Lika-Liku Laki-Laki

Bahkan lelucon yang sama pun tak mungkin ditertawakan berkali-kali, lantas mengapa masih berduka atas kesedihan yang itu-itu saja?

Namanya Lukas. Lukas Ng - pemuda dengan darah oriental yang kental. Laki-laki baru dalam kehidupan Banyu Sukma. Kira-kira begitu. Bukan, Lukas bukan pengganti Kirana Surya karena untuk Banyu, arti seorang pengisi hati itu mustahil bisa disubstitusi. Memang betul, Kirana telah meninggalkan luka, tapi luka kan bukan hal yang mesti dilupakan.

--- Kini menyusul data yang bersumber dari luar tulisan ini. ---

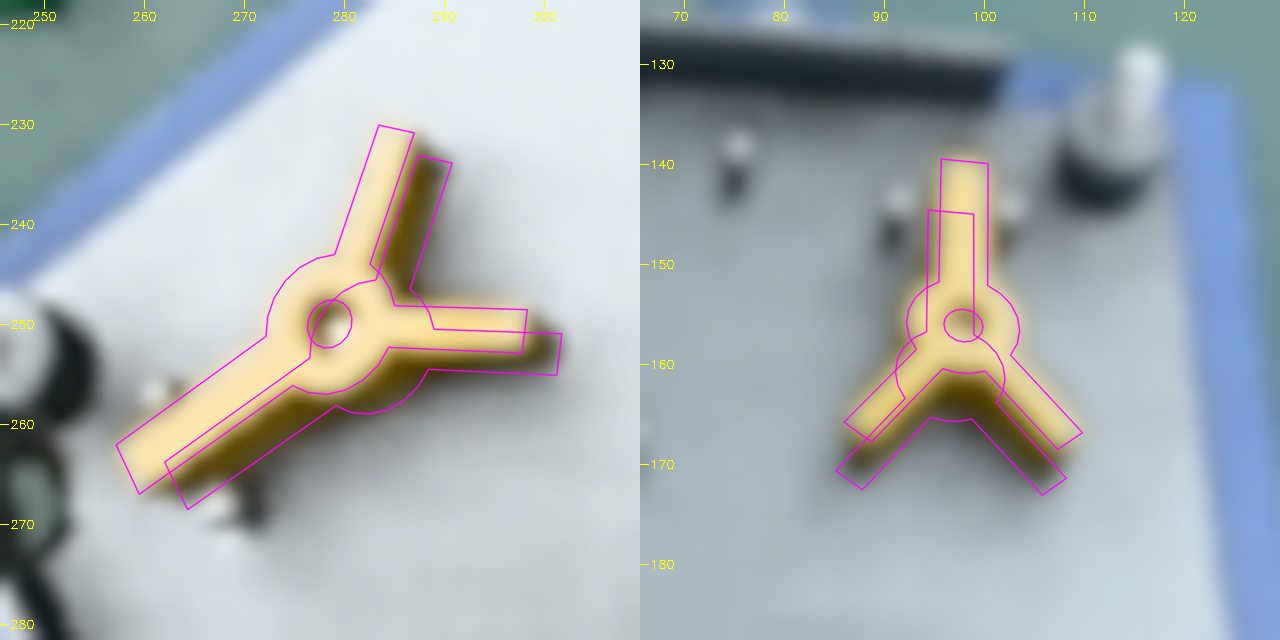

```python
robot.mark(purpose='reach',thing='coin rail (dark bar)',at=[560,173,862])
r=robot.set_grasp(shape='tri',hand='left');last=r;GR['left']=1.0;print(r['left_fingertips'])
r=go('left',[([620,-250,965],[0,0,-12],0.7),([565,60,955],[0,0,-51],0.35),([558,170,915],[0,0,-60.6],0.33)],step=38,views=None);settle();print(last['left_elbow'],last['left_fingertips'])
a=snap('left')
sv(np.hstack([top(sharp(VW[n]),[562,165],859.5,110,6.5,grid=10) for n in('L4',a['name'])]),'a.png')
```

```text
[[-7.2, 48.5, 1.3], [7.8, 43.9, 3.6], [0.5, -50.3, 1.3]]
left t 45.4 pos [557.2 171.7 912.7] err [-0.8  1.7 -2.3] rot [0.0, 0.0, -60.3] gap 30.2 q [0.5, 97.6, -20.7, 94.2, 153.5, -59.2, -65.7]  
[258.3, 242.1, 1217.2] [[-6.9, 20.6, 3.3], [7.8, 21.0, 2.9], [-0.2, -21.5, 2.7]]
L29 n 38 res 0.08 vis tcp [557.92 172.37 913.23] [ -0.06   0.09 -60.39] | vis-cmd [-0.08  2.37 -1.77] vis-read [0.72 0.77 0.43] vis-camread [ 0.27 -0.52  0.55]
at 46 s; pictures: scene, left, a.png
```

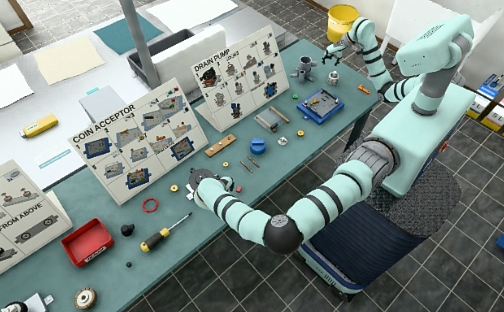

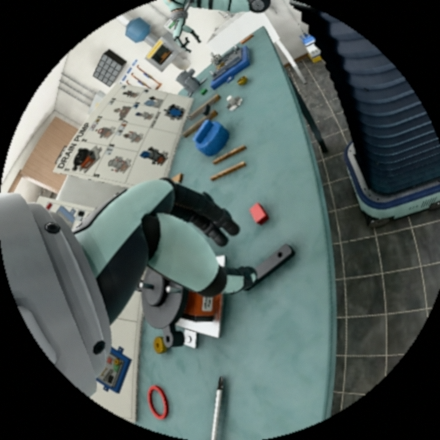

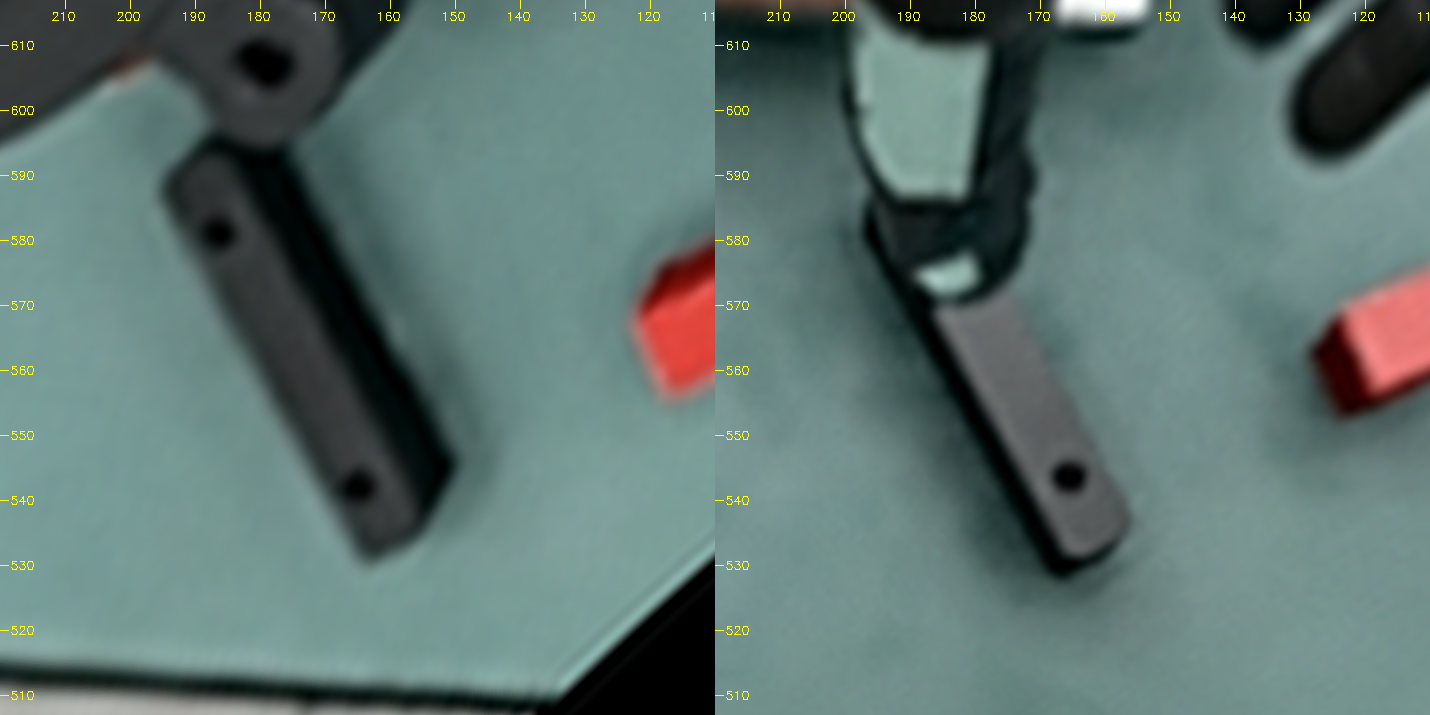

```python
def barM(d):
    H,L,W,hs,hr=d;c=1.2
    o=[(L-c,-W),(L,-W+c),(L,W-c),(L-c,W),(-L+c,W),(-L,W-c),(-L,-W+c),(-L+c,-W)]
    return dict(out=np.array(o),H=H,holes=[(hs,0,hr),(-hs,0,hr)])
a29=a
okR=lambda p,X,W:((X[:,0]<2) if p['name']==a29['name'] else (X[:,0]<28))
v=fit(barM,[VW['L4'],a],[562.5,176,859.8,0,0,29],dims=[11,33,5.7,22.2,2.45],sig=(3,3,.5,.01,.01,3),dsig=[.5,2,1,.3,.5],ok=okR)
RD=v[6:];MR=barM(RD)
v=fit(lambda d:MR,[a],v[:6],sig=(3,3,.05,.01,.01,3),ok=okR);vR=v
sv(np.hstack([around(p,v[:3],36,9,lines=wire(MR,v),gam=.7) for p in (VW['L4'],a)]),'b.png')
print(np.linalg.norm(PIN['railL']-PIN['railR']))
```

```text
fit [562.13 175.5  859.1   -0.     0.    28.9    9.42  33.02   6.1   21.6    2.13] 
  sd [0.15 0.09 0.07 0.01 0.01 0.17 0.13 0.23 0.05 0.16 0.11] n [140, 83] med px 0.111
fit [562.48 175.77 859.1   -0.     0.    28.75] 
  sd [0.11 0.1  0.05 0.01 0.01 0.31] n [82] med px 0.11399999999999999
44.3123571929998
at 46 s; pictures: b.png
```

Justru akan lebih baik bila Banyu bisa mengingat Lukas saja, mengingat yang lebih penting.

Laki-laki bukan sensasi baru dan cerita ini agaknya masih sama seperti yang terdahulu, tentang hati Banyu yang tidak hati-hati, juga tentang perkara rindu yang membeku.

Lukas, laki-laki lugas, tangkas dan cerdas. Pemuda yang tak pernah ikut pramuka namun hidupnya sesuai dasadarma: hemat, cermat dan bersahaja. Seorang bujangan urban sekaligus musisi amatiran merangkap fotografer dadakan. Lukas pandai merangkai kata, sempat menjadi pemain sandiwara dan di balik kacamata tebalnya, dia sungguh sosok yang amat jenaka.

Lukas dan Banyu hanya teman biasa saja. Tidak lebih, tidak kurang. Sekedar kawan, bukan pujaan. Dekat tapi tidak erat.

Setidaknya awalnya begitu, karena yang terjadi selanjutnya sungguh di luar skenario Banyu.

Sampai saat ini semuanya masih teka-teki. Entah mengapa, kapan tepatnya dan bagaimana, yang jelas tiba-tiba musuh bebuyutan itu bergerilya kembali dalam diri Banyu. Mengendap-endap, menyergap saat tak siap lalu serangannya merambat dari kepala sampai dada, menjalar tanpa aba-aba. Perlahan tapi pasti, Lukas Ng menginvasi hati Banyu Sukma.

Kembali lagi malam panjang penuh lamunan. Bersua kembali Banyu dengan rindu tak beralasan.

Sekilas, Lukas ini mengingatkan Banyu akan Kirana. Keduanya sama-sama tenang dan gemar bertualang. Seperti Kirana, Lukas juga pintar memetik senar gitar, teliti dan senantiasa rapi jali. Bahkan sifat buruknya pun nyaris serupa, keduanya memiliki analisis kritis yang bisa menyebabkan krisis.

Lukas sama hebatnya seperti Kirana dalam urusan memanggil puisi-puisi Banyu untuk keluar dari sarang-sarangnya. Dan dengan kembalinya sajak mendayu-dayu, semuanya sudah jelas. Seperti yang pernah terjadi sebelumnya, Banyu Sukma lagi-lagi jatuh cinta. Semacam sakit jiwa.

Bedanya kali ini, hampir semua teman Banyu ikut jadi gila. “Lukas jelas lebih pantas,” kata Nur Fajar. Juga Lalita, Jingga, Andara dan Kalandra.

Memang berbeda dengan Kirana, Lukas bukan sosok seperti rokok yang sering diinginkan Banyu sewaktu-waktu, walaupun sebenarnya tidak perlu. Ia juga bukan seperti kopi yang tidak baik untuk kesehatan, meskipun tetap dimasukkan ke dalam badan.

Bersama Kirana, Banyu sekedar bertukar keluh, tanpa solusi penuh. Dengan Lukas segala yang rikuh ditukar nasihat teduh. Atau setidaknya, dengan senyuman dan rangkulan hangat yang cukup meruntuhkan kisruh.

Lukas jelas lebih pantas.

Baru sepuluh hari, sejak Lukas pergi. Kembali ke negeri kecilnya, yang berada di belahan dunia berbeda. Sepertinya dia baik-baik saja, walaupun menurut ceritanya, Lukas kerap menghitung mundur perbedaan zona waktu, sekedar untuk mereka-reka “sedang apa aku/mereka di sana?”

Jujur saja, diam-diam Banyu melakukan hal yang sama.

Ingin rasanya Banyu bilang, “Lukas, lekas pulang,” apa daya gengsi jadi penghalang. Dengan jarak yang menghadang, rindu ibarat luka yang meradang.

Terkekang.
Datang kembali saat untuk menunggu, untuk menyerah kepada waktu.